Ждите, друзья, ждите.
ПРИМЕЧАНИЯ
В первом томе собрания сочинений Лескова печатаются его произведения шестидесятых годов: рассказы, очерки, повесть "Житие одной бабы" и драма "Расточитель". Это ранние вещи Лескова, рисующие русскую провинциальную жизнь "эпохи реформ". Нарисованные здесь картины отличаются мрачным колоритом: люди гибнут жертвами крепостнического "уклада", полицейского режима, семейного деспотизма. Чем крупнее натура, чем сильнее характер, тем более неизбежна и трагична гибель. Герой рассказа "Овцебык", страстный искатель народной правды, кончает самоубийством, потому что "некуда идти"; Катерина в "Леди Макбет Мценского уезда", ожесточившись, идет на преступление; в крестьянском романе рассказано полное горя и кончающееся сумасшествием "житие одной бабы"; в драме "Расточитель" собраны все ужасы купеческого самодурства. Этот мрачный колорит подчеркнут Лесковым в сборнике рассказов, изданном в 1869 году: один раздел сборника озаглавлен - "За что у нас хаживали в каторгу", другой - "Отчего люди сходили с ума" (на обложке иначе: "На чем ума лишались"), В первом разделе напечатаны рассказы из крестьянской жизни, во втором - рассказ из жизни чиновника.
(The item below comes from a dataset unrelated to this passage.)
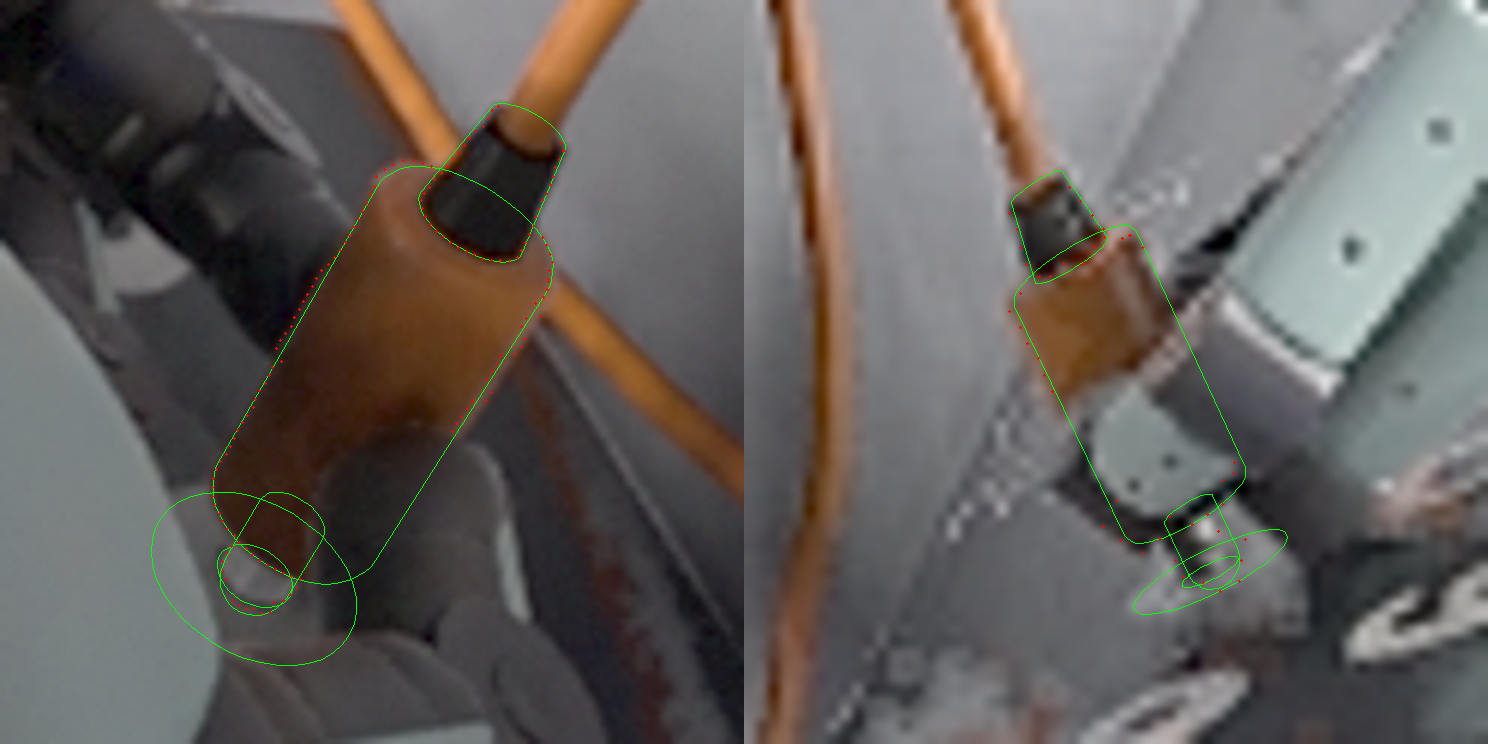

Художественное своеобразие первых произведений Лескова, отличавшее его от других писателей шестидесятых годов и тогда же отмеченное критикой, заключается прежде всего в необычной яркости красок - в их сгущенности или "чрезмерности" (как выражались критики). Это относится одинаково и к сюжетам его произведений, и к характерам изображаемых им лиц, и к языку. Сам Лесков приписывал эту особенность своей манеры влиянию польско-украинской литературы, с которой основательно познакомился еще в юности, когда жил в Киеве. Лесков утверждал, что яркость и сгущенность художественных красок необходимое условие для проникновения в глубь описываемых явлений. Исходя из этого принципа, он не боялся доводить драматический сюжет до мелодраматического (как в "Расточителе") или сообщать иной раз повествованию характер лубочного сказа (как в "Леди Макбет Мценского уезда"). Изображая крестьянскую жизнь, Лесков пользуется "резкими контрастами света и тени. Характерно) что в полемике с писателями-народниками (в очерке "Русское общество в Париже", 1863) он называет рассказы Григоровича "пейзанскими", а Н. Успенского, наоборот, упрекает в том, что в его рассказах все крестьяне "дураки".